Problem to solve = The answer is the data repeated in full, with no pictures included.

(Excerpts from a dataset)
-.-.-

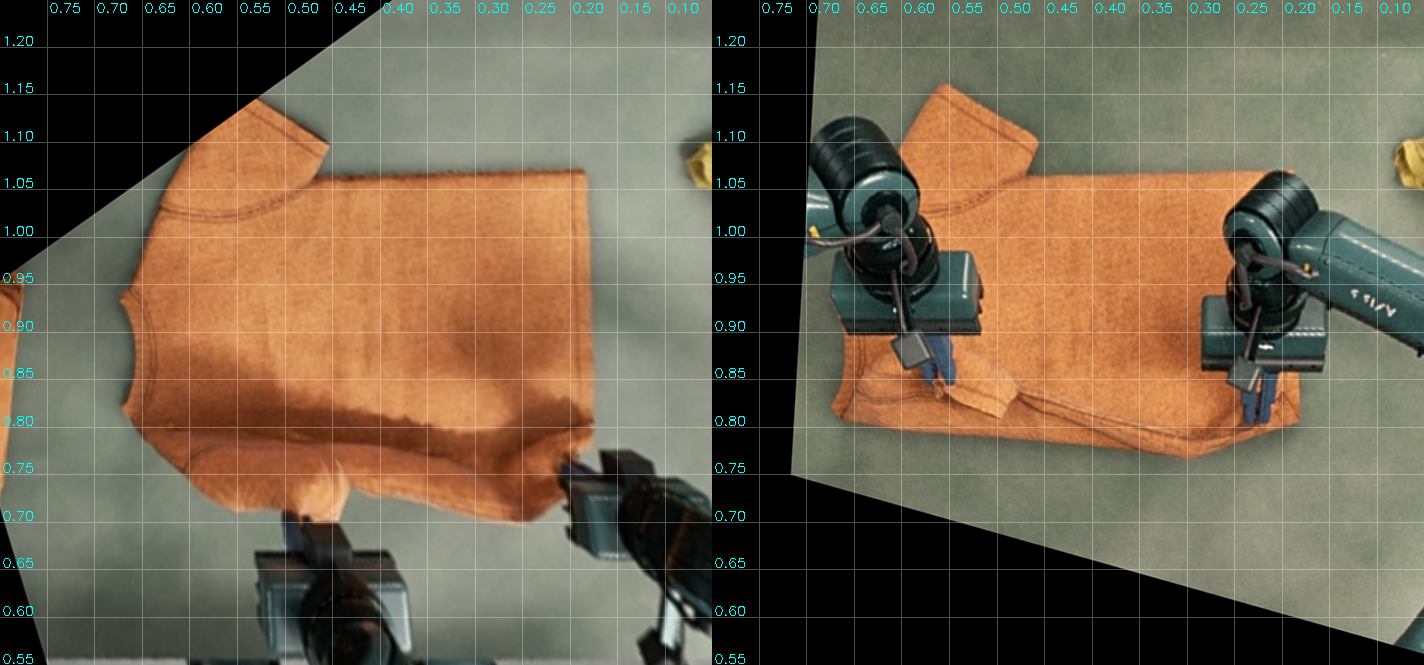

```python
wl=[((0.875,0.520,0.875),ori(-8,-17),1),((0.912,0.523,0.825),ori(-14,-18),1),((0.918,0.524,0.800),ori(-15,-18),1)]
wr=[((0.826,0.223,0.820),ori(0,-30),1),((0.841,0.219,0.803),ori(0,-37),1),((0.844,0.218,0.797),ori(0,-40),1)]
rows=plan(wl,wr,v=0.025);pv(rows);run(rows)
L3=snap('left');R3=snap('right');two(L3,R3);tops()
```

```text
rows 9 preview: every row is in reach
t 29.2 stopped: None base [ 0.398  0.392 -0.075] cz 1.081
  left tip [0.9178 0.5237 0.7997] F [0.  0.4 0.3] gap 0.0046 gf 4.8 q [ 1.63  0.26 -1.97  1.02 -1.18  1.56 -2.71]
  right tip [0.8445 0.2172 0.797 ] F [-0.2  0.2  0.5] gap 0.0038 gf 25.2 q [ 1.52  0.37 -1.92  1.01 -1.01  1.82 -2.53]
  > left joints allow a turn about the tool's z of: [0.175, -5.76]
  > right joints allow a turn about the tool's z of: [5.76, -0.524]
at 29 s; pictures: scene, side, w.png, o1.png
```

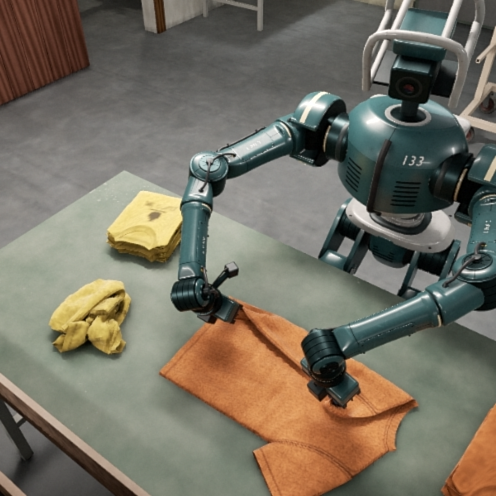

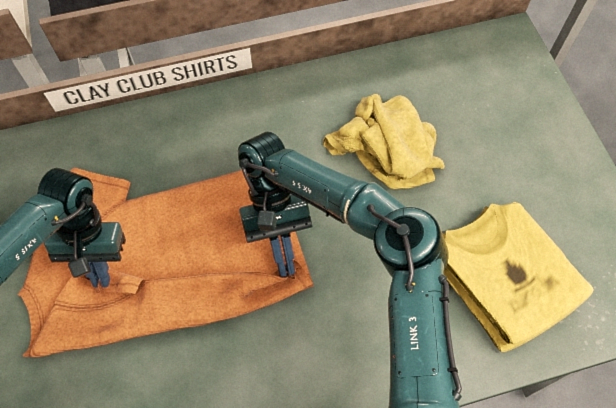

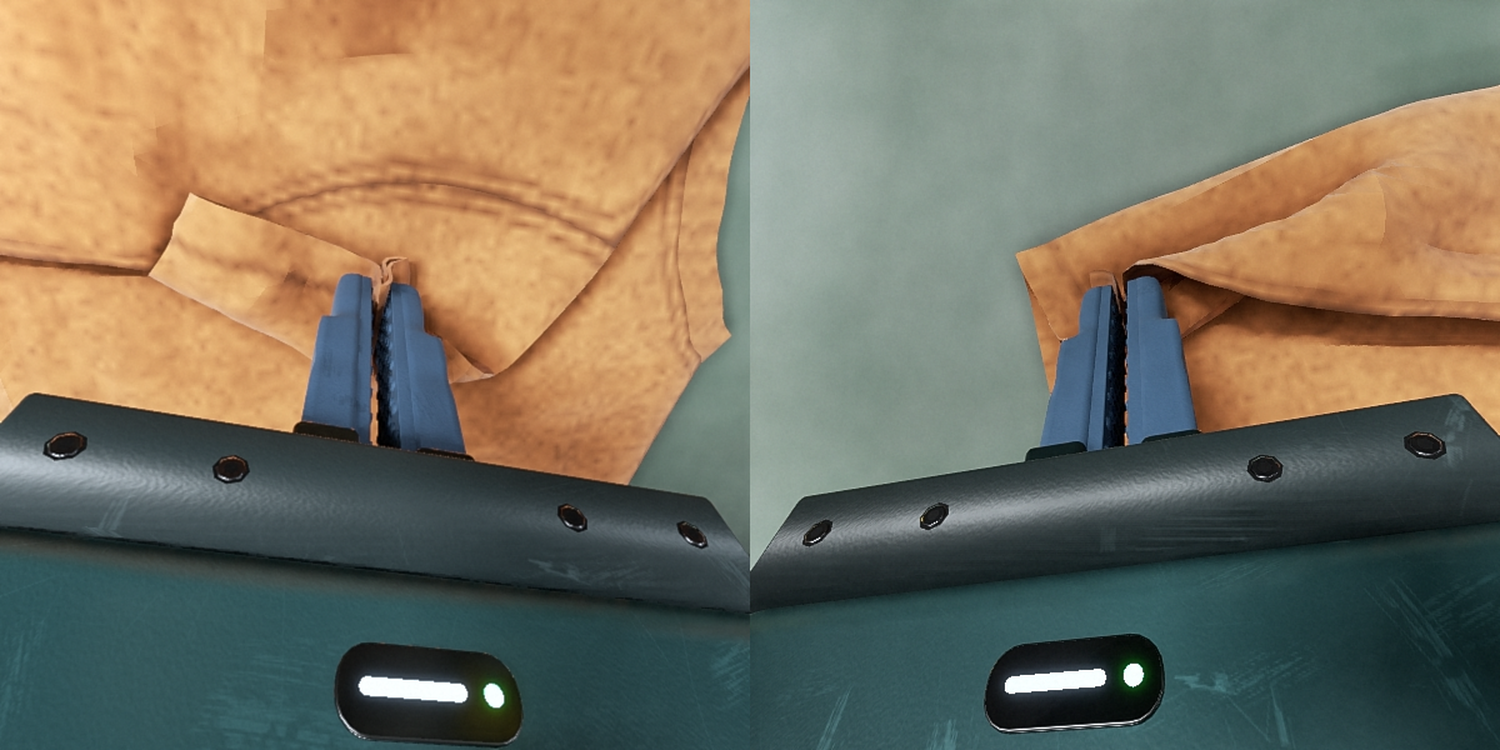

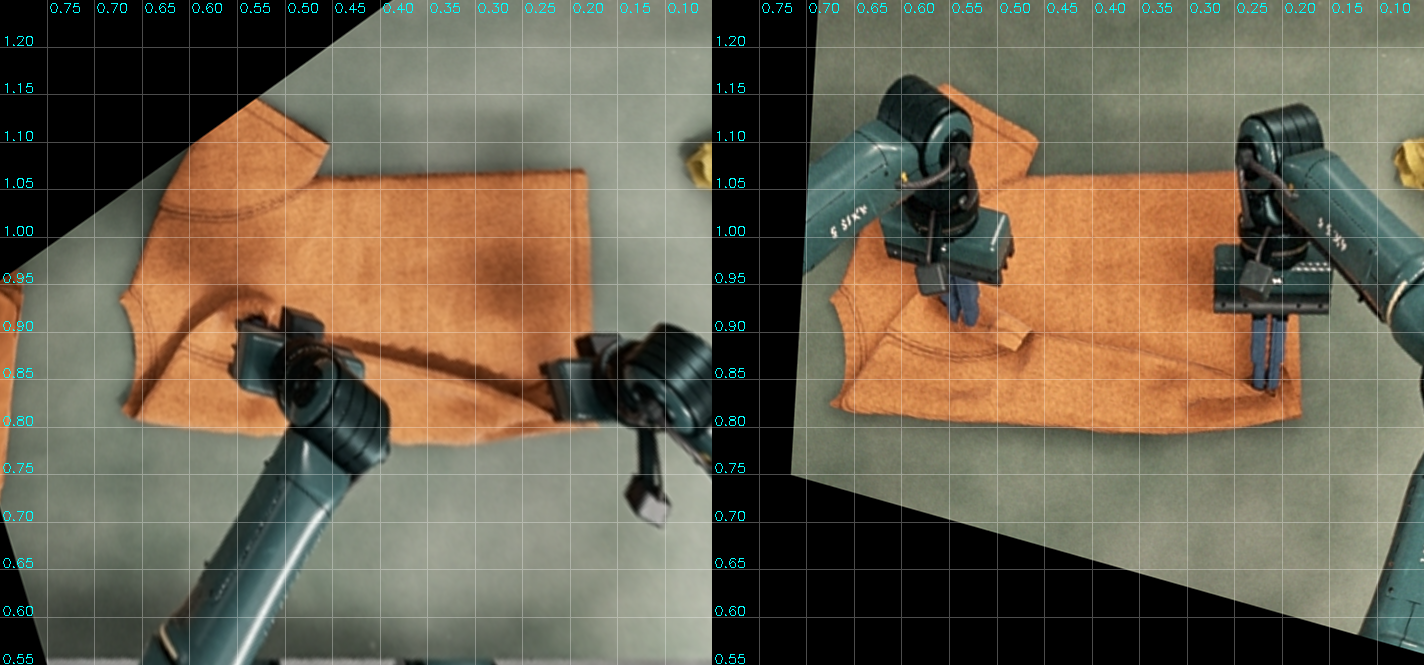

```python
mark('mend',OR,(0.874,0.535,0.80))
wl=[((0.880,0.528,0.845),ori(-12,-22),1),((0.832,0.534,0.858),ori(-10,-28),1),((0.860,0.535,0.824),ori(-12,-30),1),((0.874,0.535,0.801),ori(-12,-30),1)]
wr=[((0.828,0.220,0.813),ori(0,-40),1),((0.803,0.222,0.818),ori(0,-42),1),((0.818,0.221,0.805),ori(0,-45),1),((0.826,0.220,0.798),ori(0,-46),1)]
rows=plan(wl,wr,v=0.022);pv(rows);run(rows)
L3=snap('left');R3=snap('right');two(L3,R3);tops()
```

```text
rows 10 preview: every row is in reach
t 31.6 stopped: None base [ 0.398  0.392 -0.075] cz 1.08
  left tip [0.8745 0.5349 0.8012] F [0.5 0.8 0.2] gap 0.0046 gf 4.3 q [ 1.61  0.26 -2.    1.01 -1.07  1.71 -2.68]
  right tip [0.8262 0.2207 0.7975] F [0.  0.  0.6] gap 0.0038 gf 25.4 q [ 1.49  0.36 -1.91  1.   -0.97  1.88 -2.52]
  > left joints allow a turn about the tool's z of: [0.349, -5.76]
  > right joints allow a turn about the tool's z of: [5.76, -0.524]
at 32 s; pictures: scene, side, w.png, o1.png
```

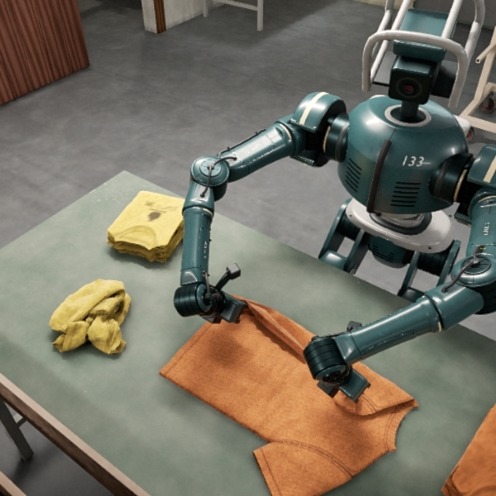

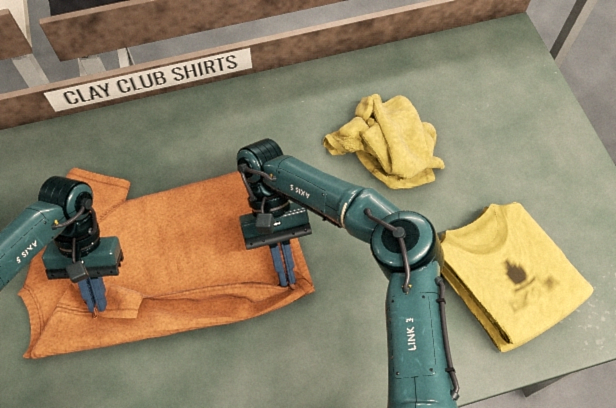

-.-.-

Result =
```python
wl=[((0.875,0.520,0.875),ori(-8,-17),1),((0.912,0.523,0.825),ori(-14,-18),1),((0.918,0.524,0.800),ori(-15,-18),1)]
wr=[((0.826,0.223,0.820),ori(0,-30),1),((0.841,0.219,0.803),ori(0,-37),1),((0.844,0.218,0.797),ori(0,-40),1)]
rows=plan(wl,wr,v=0.025);pv(rows);run(rows)
L3=snap('left');R3=snap('right');two(L3,R3);tops()
```

```text
rows 9 preview: every row is in reach
t 29.2 stopped: None base [ 0.398  0.392 -0.075] cz 1.081
  left tip [0.9178 0.5237 0.7997] F [0.  0.4 0.3] gap 0.0046 gf 4.8 q [ 1.63  0.26 -1.97  1.02 -1.18  1.56 -2.71]
  right tip [0.8445 0.2172 0.797 ] F [-0.2  0.2  0.5] gap 0.0038 gf 25.2 q [ 1.52  0.37 -1.92  1.01 -1.01  1.82 -2.53]
  > left joints allow a turn about the tool's z of: [0.175, -5.76]
  > right joints allow a turn about the tool's z of: [5.76, -0.524]
at 29 s; pictures: scene, side, w.png, o1.png
```





```python
mark('mend',OR,(0.874,0.535,0.80))
wl=[((0.880,0.528,0.845),ori(-12,-22),1),((0.832,0.534,0.858),ori(-10,-28),1),((0.860,0.535,0.824),ori(-12,-30),1),((0.874,0.535,0.801),ori(-12,-30),1)]
wr=[((0.828,0.220,0.813),ori(0,-40),1),((0.803,0.222,0.818),ori(0,-42),1),((0.818,0.221,0.805),ori(0,-45),1),((0.826,0.220,0.798),ori(0,-46),1)]
rows=plan(wl,wr,v=0.022);pv(rows);run(rows)
L3=snap('left');R3=snap('right');two(L3,R3);tops()
```

```text
rows 10 preview: every row is in reach
t 31.6 stopped: None base [ 0.398  0.392 -0.075] cz 1.08
  left tip [0.8745 0.5349 0.8012] F [0.5 0.8 0.2] gap 0.0046 gf 4.3 q [ 1.61  0.26 -2.    1.01 -1.07  1.71 -2.68]
  right tip [0.8262 0.2207 0.7975] F [0.  0.  0.6] gap 0.0038 gf 25.4 q [ 1.49  0.36 -1.91  1.   -0.97  1.88 -2.52]
  > left joints allow a turn about the tool's z of: [0.349, -5.76]
  > right joints allow a turn about the tool's z of: [5.76, -0.524]
at 32 s; pictures: scene, side, w.png, o1.png
```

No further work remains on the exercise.